Share your dilemmas and get honest opinions from other Mumsnetters.

To give up work and become a SAHM?

414 replies

YouAreMySunshine9 · 28/07/2017 10:26

This is more of a 'what would you do' but I suppose I am posting here for trafficking Blush Have name changed as the figures I give will out me.

First DC is due soonish and I'm thinking, after maternity leave, that I should give up my job because financially, it's not worth it and I want to SAH with DC as it'll have more benefits to it?

Myself and DH are both low earners. I earn just under £20K, he earns £21K.

We aren't entitled to anything with us both working, but, somehow top ups would make us better off if one of us didn't work? Hmm

I'm quite a poorly person, I have an autoimmunity disease so I have a feeling working just to pay childcare (if it even ends up covering that?) and missing out in DC's first for it will send me into despair.

My concern is... The whole career break thing. I would go back to work when DC is a few/3 years old but I'm not sure how it'd impact my job prospects. I work as a Medical Secretary in the NHS.

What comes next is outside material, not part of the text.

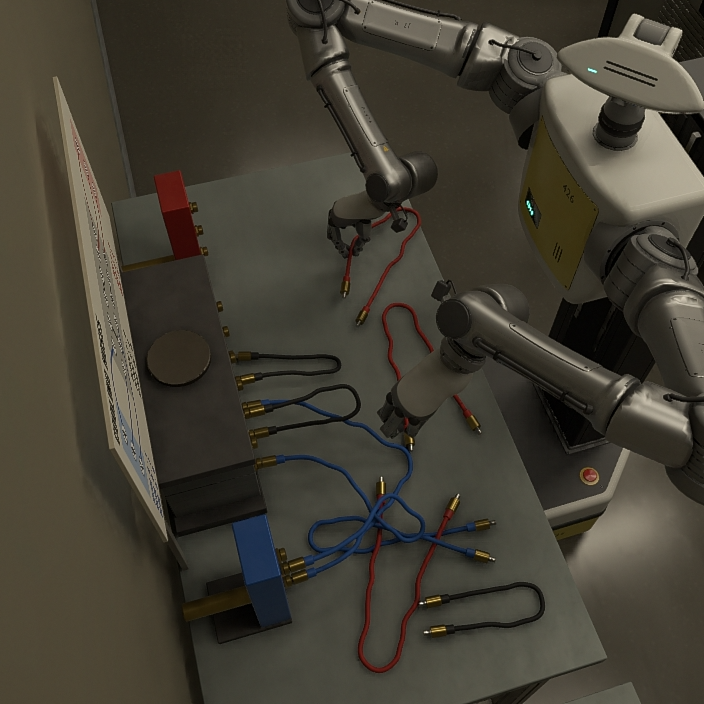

I would say work part time, but I'm not sure we'd get any help there either and it's a lot of huge effort just to fork out to pay for childcare.

What would you do?

I'm really worried Sad

OP posts:
TheNightmanCometh · 28/07/2017 16:24

As a further example, a family with one child and one earner, one SAHP on 23k will get no child tax credits and obviously no childcare tax credits either. A family on eg 2 x 20k with one child will have a higher income from work, and won't get any child tax credits, but may well be eligible for state help with childcare. Even if not childcare tax credits, the tax free childcare scheme when it comes in and the childcare voucher scheme if your employer offers it (the NHS certainly does) are alternatives. The money here comes from the state. And both would receive the same child benefit. Thus, the 24k family would actually get less from the state than the 40k family.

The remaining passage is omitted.